The sheriff stared at the wall. He got up, and felt a knot in the paneling.

"What do you think, sheriff?"

"It would be a long shot, sir. Astrinsky has probably seen the third party already. But perhaps he'll see him again. I don't want to waste your or the sergeant's time."

The commissaris got up too. "You can think about it, sheriff. I confess that I didn't want to get into this case at first, but its many aspects have been changing my mind. I'm certainly quite willing now. And the sergeant has his duty to consider, and the police fund that has been financed by taxpayers' money. Your taxpayers and ours. Let's be off, sergeant. Madelin will be waiting for us. Perhaps we can find that unfortunate lady's boat."

The sheriff hadn't been listening. "You mentioned that your sister had given you some information, sir."

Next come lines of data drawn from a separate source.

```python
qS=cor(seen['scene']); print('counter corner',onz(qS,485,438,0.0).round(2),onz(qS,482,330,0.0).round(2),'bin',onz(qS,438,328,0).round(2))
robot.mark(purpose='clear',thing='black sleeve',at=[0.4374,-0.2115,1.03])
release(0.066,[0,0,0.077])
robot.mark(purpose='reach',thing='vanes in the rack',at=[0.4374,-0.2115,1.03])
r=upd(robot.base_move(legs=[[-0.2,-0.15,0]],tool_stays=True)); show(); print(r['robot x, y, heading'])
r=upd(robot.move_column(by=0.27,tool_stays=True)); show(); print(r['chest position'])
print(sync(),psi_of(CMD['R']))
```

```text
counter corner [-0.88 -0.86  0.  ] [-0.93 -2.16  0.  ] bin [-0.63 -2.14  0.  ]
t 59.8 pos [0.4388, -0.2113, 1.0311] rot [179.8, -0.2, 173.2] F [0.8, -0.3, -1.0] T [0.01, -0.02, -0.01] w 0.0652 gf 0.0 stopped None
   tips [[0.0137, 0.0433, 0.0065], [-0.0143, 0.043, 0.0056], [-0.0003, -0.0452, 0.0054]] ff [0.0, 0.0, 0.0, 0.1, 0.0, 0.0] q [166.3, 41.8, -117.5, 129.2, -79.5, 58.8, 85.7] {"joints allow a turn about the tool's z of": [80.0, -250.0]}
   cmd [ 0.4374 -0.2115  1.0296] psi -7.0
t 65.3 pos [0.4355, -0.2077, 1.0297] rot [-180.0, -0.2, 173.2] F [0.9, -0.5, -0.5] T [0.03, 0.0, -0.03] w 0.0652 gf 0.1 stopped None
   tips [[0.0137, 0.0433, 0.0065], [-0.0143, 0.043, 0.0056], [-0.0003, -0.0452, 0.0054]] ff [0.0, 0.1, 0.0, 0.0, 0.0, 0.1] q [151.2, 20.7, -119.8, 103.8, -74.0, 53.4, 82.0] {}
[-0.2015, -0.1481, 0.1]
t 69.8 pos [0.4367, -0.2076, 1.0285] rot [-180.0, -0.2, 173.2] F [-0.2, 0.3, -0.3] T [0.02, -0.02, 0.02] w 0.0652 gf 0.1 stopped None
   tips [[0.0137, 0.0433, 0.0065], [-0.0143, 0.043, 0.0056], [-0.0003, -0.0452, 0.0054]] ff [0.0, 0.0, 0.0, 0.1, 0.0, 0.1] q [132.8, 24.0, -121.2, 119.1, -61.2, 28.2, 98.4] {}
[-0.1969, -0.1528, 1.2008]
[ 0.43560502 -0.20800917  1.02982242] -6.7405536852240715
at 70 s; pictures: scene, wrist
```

"Ah yes. It may be nothing, but there is a lie involved, so it could possibly be of interest. When the sergeant and I had drinks at the Wash mansion, Mrs. Wash told us that Reggie had overturned her station wagon some time ago. But my sister tells a different story altogether. She claims that she was in her garden when she saw Jeremy coming ashore, accompanied by a dog. At about the same time she saw the Wash station wagon driving along with Janet Wash at the wheel. She didn't see anybody else in the car. The trees obscured her view, but she heard a commotion and went to the end of her garden to get a better look. There had been an accident. I asked Suzanne to take me to the exact place from where she had seen the accident and she also walked me to the spot where the event took place. There's some considerable distance so she can't have had a really close look, and as I said, mere are a lot of trees in the way. What happened was that the wagon slipped and careened off the road. It turned over several times until it was stopped by some alders. Suzanne did see that Jeremy ran to the wreck and helped Janet to free herself. There seemed to be nothing wrong with Janet. And Suzanne, being what she is, remembered that she had a roast in the oven and returned to the safety of her home."

The sheriff thought. "I see, sir. I see the lie. Reggie wasn't involved. Right. But I don't see that the lie fits in with any of our possible theories. Perhaps Janet didn't want to admit to being a bad driver and blamed Reggie. Was Reggie present when Janet told you that he had wrecked the car?"

"Yes, sheriff."

The sheriff scratched his chin. "A strange relationship indeed."

"Very," the commissaris said brightly. "Thank you for a truly marvelous breakfast, sheriff. I won't forget that lamb stew."

The sheriff smiled. "You're welcome, sir. Come again. Any time."